No good deed is going unpunished this earnings season.
Third-quarter results are in from nearly half of the companies in the S&P 500 SPX, -0.66% Of those, 77% reported earnings per share above the mean estimate — topping the five-year average of 71%, wrote John Butters, senior earnings analysts at FactSet.
That’s not all. Those earnings, in aggregate, have exceeded expectations by 6.5%, above the five-year average of 4.6%, Butters said, noting that has taken the earnings growth rate for the index to 22.5% from 19.3% on Sept. 30.
The stock market, however, has so far been unimpressed (see chart below).
FactSet
Companies that reported positive earnings surprises have seen prices fall, on average, 1.5% from the period two days ahead of the release of their third-quarter results through two days after. Over the past five years, companies that have beaten estimates have seen an average increase of 1% over that four-day period, the data showed.
If that figure holds up, it would mark the biggest average price decline over the four-day window for companies beating expectations since a 2.1% fall in the second quarter of 2011, Butters said.

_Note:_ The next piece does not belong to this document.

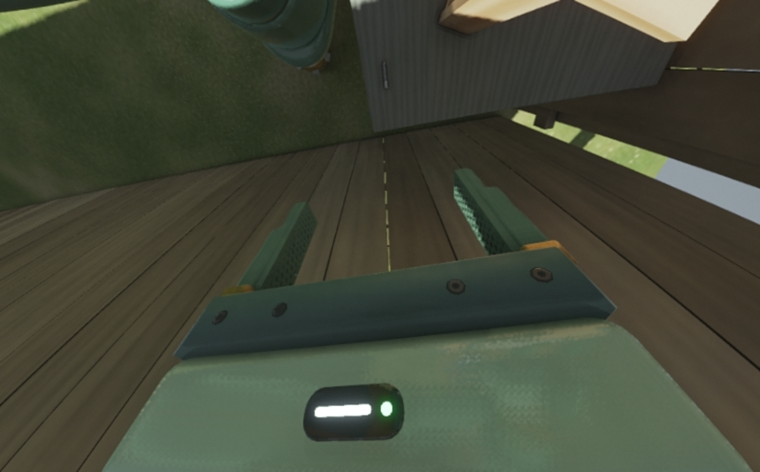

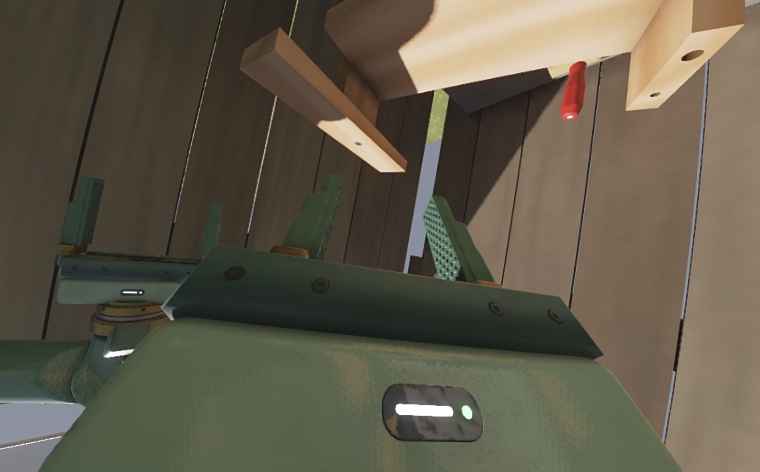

Companies that report weaker-than-forecast earnings, meanwhile, are getting punished more than usual, falling an average of 3.8% over the four-day window versus the five-year average of 2.5%, according to FactSet.
Earnings season has coincided with a heavy October selloff that investors have struggled to pin to a primary catalyst. Analysts have cited concerns about global growth, fears of a Federal Reserve policy misstep, rising Treasury yields and worries that earnings growth has peaked as potential reasons for a rout that left the S&P 500 just shy of the 10% pullback from its record high necessary to meet a widely used definition of a market correction.
The Dow Jones Industrial Average DJIA, -0.99% meanwhile, is off more than 9% from its early October record.
Some analysts, meanwhile, have tied the subpar, post-earnings performance to poor guidance. Butters argued against that, however. So far, 41 companies have issued earnings guidance for the fourth quarter. Of those, 26 companies, or 63%, have issued negative guidance — below the five-year average of 70%, he said, noting that analysts have also made smaller-than-average cuts to fourth-quarter earnings estimates so far in October.
So the search for an answer continues.